Today, most moms are working moms and more than 40% of moms are the primary breadwinners in their families – a number that has quadrupled since 1960. The media has not yet caught up with this reality.
If you type the term “working mom” into Google images you will see photo after photo of women balancing briefcases and babies at the same time. Yet rather than juggle her responsibilities simultaneously, a real working mom goes back and forth between her various priorities in a seesaw like fashion.
There is no better venue for witnessing this than on Twitter, a social network offering real time information, ideal for working moms on the go.
Whether you are seeking career inspiration or just a little motivation for your daily seesaw, here are 25 working moms to follow. I asked each of them for a bit of inspiration and here is what they had to say:
1. Katie Couric
During her TODAY Show tenure, Couric suffered a deep loss on a national stage, and she has captured the hearts of a nation of viewers since. Years later, she still commands the spotlight. Tune in for prolific news and pop culture tweets with a side of Katie: @katiecouric
2. Jennifer Weiner
Bestselling novelist Weiner writes guilty pleasure beach reads, fights for her fellow female authors and still makes time for reality TV commentary. Tune in for hilarious shards of brilliance: @jenniferweiner
3. Kerri Walsh Jennings
Follow Walsh’s journey as a three time gold medalist and mom of three as she goes for the gold again in 2016. Tune in for inspiration and contagious enthusiasm: @kerrileewalsh
4. Lisa Ling
Producer, journalist and TV Host, Ling is a new mom who tirelessly advocates for women and girls. Tune in for thoughtful political and social commentary – on topics ranging from sex trafficking to Starbucks: @lisaling
5. Gayle King
Now the CBS morning show anchor, King is proof that a working mom is powerful well into her children’s adult years. Tune in for high-energy fun – and a smidgen of BFF Oprah in the mix: @GayleKing
6. Tory Johnson
The Tony Robbins of women’s health and wealth, Johnson has now added #1 New York Times bestselling author to her list of accomplishments. Tune in for optimism and inspiration: @toryjohnson
7. Debora Spar
Passionate about education and women, Barnard President, Spar is expanding her audience beyond the university walls with her new book Wonder Women: Sex, Power and the Quest for Perfection. Tune in for highly curated content and refreshing perspective: @deboraspar
8. Barbara Corcoran
Real estate tycoon Corcoran has reinvented her career as the host of Shark Tank, and is arguably the most recognizable face in entrepreneurship. Tune in for business cheerleading: @BarbaraCorcoran
9. Alison Brod
An unstoppable force in PR, Brod and her more than 60 employee firm represent Fortune 500 companies along with the hottest names in fashion.

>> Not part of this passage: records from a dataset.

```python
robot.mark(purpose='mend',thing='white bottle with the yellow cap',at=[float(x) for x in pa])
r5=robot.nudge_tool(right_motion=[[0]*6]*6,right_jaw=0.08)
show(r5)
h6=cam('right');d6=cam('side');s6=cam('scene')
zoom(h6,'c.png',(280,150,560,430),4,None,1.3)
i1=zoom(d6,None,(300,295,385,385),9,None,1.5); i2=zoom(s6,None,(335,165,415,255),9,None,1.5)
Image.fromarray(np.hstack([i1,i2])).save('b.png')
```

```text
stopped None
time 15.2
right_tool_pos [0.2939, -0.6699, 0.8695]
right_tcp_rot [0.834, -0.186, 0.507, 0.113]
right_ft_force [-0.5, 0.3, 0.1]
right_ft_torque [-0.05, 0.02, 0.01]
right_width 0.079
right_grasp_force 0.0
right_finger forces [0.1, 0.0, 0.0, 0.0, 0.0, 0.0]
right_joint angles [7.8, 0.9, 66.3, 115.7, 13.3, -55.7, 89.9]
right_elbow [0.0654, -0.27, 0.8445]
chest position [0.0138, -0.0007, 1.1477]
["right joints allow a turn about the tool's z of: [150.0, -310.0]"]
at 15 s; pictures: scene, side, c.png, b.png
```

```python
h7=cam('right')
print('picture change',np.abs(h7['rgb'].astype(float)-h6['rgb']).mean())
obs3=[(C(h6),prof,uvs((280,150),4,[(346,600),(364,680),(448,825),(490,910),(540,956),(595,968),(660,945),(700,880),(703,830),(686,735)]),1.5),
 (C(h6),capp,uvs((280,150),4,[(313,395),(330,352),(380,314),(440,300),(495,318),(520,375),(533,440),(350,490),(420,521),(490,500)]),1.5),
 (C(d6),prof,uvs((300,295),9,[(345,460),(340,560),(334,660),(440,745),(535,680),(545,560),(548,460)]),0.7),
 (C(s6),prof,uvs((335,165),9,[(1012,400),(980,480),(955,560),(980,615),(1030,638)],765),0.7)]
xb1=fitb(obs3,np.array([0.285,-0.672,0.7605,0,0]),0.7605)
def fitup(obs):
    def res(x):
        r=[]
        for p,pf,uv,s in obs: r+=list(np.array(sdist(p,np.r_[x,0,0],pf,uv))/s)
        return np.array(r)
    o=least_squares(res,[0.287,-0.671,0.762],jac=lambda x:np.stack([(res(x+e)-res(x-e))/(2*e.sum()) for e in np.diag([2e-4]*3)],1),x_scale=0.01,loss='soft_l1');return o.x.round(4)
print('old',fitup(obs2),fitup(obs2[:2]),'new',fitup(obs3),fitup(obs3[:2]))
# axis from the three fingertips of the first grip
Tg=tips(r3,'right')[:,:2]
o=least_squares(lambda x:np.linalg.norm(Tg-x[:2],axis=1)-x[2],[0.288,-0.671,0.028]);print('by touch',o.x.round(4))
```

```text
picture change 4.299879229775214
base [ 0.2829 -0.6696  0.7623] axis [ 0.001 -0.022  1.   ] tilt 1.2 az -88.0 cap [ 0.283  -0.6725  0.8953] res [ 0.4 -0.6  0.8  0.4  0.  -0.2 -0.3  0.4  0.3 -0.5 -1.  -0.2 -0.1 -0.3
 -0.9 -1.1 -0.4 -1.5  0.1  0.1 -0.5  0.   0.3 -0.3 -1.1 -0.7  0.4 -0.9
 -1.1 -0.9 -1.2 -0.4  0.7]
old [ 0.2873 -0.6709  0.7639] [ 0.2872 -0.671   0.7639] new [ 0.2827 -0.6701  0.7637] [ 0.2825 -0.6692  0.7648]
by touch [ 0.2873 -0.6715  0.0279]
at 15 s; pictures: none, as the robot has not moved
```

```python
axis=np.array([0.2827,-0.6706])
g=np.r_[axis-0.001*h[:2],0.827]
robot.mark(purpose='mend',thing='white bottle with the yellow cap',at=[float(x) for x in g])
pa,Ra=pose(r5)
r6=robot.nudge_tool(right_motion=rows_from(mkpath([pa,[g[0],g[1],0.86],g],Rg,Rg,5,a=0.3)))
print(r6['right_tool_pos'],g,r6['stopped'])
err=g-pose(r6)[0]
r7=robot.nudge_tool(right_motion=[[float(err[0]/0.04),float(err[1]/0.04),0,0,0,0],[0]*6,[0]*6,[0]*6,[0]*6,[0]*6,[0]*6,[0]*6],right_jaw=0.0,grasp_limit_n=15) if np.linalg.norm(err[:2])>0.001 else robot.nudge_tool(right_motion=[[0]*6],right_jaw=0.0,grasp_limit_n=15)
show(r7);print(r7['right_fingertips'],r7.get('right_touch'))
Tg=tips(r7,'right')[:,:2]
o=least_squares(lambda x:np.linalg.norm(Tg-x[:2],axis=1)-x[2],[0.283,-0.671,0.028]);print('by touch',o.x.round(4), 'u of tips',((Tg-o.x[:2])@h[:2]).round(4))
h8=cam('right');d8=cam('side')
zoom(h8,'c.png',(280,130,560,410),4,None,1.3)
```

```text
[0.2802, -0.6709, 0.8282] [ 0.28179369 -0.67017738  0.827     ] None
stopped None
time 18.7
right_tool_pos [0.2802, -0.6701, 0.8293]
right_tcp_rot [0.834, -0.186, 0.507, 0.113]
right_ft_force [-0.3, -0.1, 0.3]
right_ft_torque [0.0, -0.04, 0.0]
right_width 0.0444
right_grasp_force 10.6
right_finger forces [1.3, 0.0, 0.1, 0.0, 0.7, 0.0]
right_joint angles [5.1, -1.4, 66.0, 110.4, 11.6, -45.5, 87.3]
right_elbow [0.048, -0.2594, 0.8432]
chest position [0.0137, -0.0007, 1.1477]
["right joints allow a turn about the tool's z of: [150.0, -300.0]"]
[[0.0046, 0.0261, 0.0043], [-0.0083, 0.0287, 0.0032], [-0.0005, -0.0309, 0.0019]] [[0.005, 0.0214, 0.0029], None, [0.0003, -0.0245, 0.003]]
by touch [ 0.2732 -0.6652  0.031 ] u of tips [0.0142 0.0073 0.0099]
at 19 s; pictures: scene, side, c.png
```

Tune in for access to her trademark unapologetic opinions: @AlisonBrodPR
10. Randi Zuckerberg
Having recently flown the Facebook family coup, new mom Zuckerberg is making a name for herself as an entrepreneur and social media leader. Tune in for tech and lifestyle know-how: @randizuckerberg
11. Arianna Huffington
A digital media pioneer, Huffington, a mom of two, has talked publicly about her older daughter’s recovery from addiction. Tune in for news and her new favorite topic – wellness: @ariannahuff
12. Sallie Krawcheck
A Wall Street icon, Krawcheck recently shifted her focus to women’s networking with the purchase of 85 Broads. Tune in for curated women in business news and pointed commentary: @SallieKrawcheck
13. Susan Orlean
Writer Orlean has an unfair advantage – it is as though Twitter was designed specifically for her talent for pithy wisdom. Tune in for addictive life commentary with an oddball twist: @susanorlean
14. Suzy Welch
A huge career as editor in chief of the Harvard Business Review and four kids later, Welch has enjoyed a second life as a bestselling author and the other half of Jack Welch. Tune in for sarcasm, candor, and her business perspective: @SuzyWelch
15. Liz Lange
Having put maternity fashion on the map. Lange has become an inspiring business leader and remains one of the most approachable big names on Twitter. Tune in for entrepreneurship and style without snobbery: @lizlange
16. Elisabeth Rohm
Most recognizable from her days on Law and Order, Rohm singlehandedly defies the actress stereotype. Sharp, witty and down to earth, Rohm added author to her job title with her parenting book – Baby Steps. Tune in for fresh perspective: @ElisabethRohm
17. Martha Beck
As a bestselling author and Oprah’s favorite life coach, Beck has a riveting personal and professional history and an EQ that is off the charts. Tune in for deep thoughts: @MarthaBeck
18. Alyssa Milano
An early adopter of Twitter, Milano is the boss of this platform and a prolific sharer. Tune in for her highly caffeinated yet filled to the brim with information tweets: @Alyssa_Milano
19. Michelle Rhee
Made famous by the documentary, Waiting for Superman and a subsequent Time magazine cover, Rhee is a deeply passionate and controversial education reformer. Tune in for education and parenting tweets: @MichelleRhee
20. Lisa Stone
Founder of BlogHer and one of the hardest working entrepreneurs, Stone is at the intersection of Venture Capital, brands and media. Tune in for tech and media savvy: @LisaStone
21. Brooke Burke-Charvet
Host of Dancing with the Stars and CEO of Modern Mom, Burke-Charvet tells it like it is. Tune in for a sneak peek backstage to her life as a TV star and mom of four: @brookeburke
22. Senator Kirsten Gillibrand
The lawyer turned Congresswoman turned Senator of New York and mom of two is bright, unafraid and always charging forward. Tune in for politics and news: @SenGillibrand
23. Holly Robinson Peete
Social Activist, Apprentice runner up, actress and NFL wife, Peete has taken the Twitosphere by storm. Tune in for straight shooting talk – sports, autism and a window into her world: @hollyrpeete
24. Liz Gumbinner
An advertising executive and co-founder of wildly popular Cool Mom Picks, Gumbinner is the belle of the moms’ ball. Tune in for razor sharp writing with an abundance of self-deprecation: @Mom101
25. Padmasree Warrior
There might be no better role model for women in tech than Warrior, Head of Technology and Strategy for Cisco and mother of a grown son. Tune in for technology, innovation and women in science: @Padmasree
I left my house worried and rewinding. Had I remembered to leave the right notes for my husband? Had I given enough kisses to my kids on the way out? I paid little attention to the man who opened the door to the car that was waiting to take me to the airport for a one night business trip.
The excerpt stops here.